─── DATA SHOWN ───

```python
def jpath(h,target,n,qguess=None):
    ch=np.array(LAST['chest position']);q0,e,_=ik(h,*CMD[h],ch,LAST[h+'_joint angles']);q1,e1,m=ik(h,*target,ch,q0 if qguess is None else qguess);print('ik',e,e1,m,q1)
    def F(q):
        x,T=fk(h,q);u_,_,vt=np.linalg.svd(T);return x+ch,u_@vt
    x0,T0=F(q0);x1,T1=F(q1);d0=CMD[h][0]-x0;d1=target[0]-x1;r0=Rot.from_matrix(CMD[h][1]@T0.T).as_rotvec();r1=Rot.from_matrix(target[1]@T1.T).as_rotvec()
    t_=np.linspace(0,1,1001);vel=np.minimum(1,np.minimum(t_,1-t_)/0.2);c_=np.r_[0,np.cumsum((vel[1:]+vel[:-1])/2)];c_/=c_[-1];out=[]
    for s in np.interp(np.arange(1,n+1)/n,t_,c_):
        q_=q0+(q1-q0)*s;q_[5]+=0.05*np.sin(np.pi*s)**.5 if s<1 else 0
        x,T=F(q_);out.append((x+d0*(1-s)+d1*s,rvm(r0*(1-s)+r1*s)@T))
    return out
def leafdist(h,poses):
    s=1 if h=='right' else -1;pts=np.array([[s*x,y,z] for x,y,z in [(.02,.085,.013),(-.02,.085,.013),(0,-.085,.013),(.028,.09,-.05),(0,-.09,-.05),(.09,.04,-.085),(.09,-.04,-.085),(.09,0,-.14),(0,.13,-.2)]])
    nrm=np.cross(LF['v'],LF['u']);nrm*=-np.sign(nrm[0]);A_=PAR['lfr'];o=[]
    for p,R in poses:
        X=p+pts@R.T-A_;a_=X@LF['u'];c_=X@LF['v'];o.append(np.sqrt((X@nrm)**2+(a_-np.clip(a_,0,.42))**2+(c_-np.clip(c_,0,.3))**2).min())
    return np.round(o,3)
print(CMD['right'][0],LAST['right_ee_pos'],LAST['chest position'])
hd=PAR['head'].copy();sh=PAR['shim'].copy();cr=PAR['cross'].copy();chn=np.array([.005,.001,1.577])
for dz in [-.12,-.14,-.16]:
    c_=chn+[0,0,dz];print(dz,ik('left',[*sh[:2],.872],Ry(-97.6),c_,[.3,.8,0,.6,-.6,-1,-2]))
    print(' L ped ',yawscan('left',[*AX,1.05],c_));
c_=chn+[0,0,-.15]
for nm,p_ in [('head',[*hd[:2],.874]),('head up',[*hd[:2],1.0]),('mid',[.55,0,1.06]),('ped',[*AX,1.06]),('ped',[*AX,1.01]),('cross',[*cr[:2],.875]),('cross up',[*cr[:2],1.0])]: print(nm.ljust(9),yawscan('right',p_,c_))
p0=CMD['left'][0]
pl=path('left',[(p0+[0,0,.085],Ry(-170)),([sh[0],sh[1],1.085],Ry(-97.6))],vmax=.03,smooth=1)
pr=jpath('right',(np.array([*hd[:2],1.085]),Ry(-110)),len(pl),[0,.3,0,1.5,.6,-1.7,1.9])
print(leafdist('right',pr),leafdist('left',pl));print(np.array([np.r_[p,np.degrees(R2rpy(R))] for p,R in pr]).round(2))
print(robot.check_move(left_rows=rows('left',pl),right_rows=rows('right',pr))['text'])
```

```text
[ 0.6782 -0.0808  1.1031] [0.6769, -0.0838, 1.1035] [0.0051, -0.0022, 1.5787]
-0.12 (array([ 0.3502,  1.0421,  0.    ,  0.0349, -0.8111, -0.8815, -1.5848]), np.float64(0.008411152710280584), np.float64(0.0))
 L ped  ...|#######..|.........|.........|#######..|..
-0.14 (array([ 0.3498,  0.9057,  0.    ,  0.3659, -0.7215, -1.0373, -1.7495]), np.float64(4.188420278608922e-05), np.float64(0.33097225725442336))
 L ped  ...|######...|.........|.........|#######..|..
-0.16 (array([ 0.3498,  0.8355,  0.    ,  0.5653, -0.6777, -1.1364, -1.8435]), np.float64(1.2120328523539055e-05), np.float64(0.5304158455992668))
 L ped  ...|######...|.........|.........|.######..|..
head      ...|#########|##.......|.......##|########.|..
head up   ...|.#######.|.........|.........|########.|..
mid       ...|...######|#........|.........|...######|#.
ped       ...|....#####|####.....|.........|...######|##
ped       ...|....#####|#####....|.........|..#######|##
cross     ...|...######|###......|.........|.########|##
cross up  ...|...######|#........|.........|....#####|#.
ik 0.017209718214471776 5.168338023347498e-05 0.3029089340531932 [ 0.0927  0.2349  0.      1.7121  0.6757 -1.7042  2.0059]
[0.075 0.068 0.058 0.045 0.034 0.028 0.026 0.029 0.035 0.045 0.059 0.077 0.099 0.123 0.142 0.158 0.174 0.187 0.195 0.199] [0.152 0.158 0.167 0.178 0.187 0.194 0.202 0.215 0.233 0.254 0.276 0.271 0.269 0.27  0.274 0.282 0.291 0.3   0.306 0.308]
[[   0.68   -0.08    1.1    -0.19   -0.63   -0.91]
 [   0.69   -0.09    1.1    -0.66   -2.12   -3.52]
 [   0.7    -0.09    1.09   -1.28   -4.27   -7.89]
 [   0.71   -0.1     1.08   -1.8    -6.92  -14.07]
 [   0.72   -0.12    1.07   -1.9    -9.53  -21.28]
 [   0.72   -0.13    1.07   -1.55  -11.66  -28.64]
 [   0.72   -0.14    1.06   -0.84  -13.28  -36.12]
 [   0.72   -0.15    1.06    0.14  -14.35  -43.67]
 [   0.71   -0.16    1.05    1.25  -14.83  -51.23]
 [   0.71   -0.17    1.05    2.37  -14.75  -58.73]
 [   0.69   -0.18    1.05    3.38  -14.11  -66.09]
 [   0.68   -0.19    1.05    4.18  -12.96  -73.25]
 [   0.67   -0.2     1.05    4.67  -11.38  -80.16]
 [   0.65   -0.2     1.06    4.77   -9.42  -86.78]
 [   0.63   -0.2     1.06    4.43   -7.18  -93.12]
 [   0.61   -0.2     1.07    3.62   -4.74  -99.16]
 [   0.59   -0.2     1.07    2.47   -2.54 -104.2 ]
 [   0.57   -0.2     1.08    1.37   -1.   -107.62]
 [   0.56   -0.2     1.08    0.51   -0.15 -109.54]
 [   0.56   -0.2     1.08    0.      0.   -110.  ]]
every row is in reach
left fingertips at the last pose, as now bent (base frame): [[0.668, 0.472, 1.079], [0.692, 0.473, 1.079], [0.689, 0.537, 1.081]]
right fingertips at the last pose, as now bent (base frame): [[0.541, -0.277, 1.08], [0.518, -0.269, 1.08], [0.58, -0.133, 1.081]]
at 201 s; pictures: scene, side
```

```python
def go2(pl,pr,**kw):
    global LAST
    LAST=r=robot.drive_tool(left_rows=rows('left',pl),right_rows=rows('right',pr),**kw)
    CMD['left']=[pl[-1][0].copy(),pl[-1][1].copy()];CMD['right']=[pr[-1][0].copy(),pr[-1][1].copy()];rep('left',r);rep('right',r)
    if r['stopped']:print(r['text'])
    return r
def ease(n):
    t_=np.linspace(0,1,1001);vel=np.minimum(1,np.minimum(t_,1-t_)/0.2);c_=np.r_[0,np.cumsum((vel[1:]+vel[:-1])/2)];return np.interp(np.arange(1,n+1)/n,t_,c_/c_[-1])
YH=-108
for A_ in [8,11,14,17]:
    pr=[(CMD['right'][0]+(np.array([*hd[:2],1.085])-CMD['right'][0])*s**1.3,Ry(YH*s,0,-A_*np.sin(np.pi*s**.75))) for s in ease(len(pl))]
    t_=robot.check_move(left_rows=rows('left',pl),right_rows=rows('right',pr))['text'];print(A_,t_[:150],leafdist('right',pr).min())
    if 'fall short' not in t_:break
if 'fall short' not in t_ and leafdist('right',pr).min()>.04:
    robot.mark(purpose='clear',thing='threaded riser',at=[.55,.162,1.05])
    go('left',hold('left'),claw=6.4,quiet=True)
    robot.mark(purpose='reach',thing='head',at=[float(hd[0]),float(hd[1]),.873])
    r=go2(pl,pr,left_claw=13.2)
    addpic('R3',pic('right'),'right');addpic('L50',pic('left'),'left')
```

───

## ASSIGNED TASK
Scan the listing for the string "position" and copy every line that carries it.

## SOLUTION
    ch=np.array(LAST['chest position']);q0,e,_=ik(h,*CMD[h],ch,LAST[h+'_joint angles']);q1,e1,m=ik(h,*target,ch,q0 if qguess is None else qguess);print('ik',e,e1,m,q1)
print(CMD['right'][0],LAST['right_ee_pos'],LAST['chest position'])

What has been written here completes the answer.